Improving Standardization and Access to Care via Seizure Pathways in the Emergency Department
Brian E. Emmert, Cody L. Nathan, James J. Gugger, Kathryn A. Davis, Margaret Provencher, Laura A. Stein, Keith C. Hemmert

TL;DR
This study shows that using standardized pathways in emergency departments for seizure patients improves care consistency and reduces time to follow-up.
Contribution
The paper introduces and evaluates standardized seizure pathways in emergency departments to standardize care and improve outcomes.
Findings
Standardized pathways reduced time to outpatient follow-up and decreased admissions in ED seizure cases.
Pathway use increased diagnostic testing but reduced MRI use for breakthrough seizures.
There was significant variability reduction in ED length of stay with pathway implementation.
Abstract
Seizures are one of the most common neurological presentations to an emergency department (ED), often as a first seizure of life or a breakthrough seizure.

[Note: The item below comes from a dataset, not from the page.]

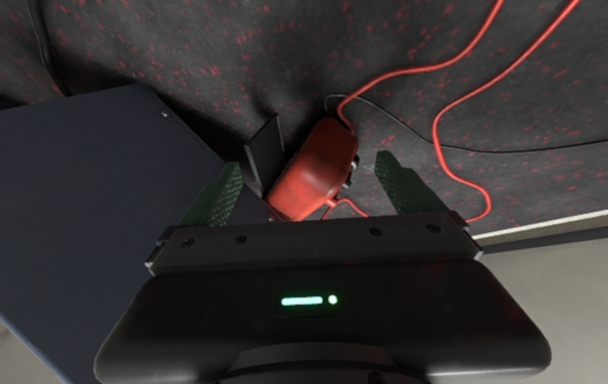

There is practice variation regarding the diagnostic workup and management for these patient populations. A standardized pathway for emergent evaluation of first seizure of life or breakthrough seizure currently does not exist, resulting in variability in evaluation and timing of outpatient care. We created standardized pathways for evaluation and management of patients presenting to the ED with a first seizure of life or breakthrough seizure. These pathways, implemented at a large, quaternary-care hospital system, were utilized on 130 patients presenting with a seizure and compared with all patients with seizure on whom the pathway was not used, between May 2022–October 2023. Outcomes of interest included ED length of stay (LOS),…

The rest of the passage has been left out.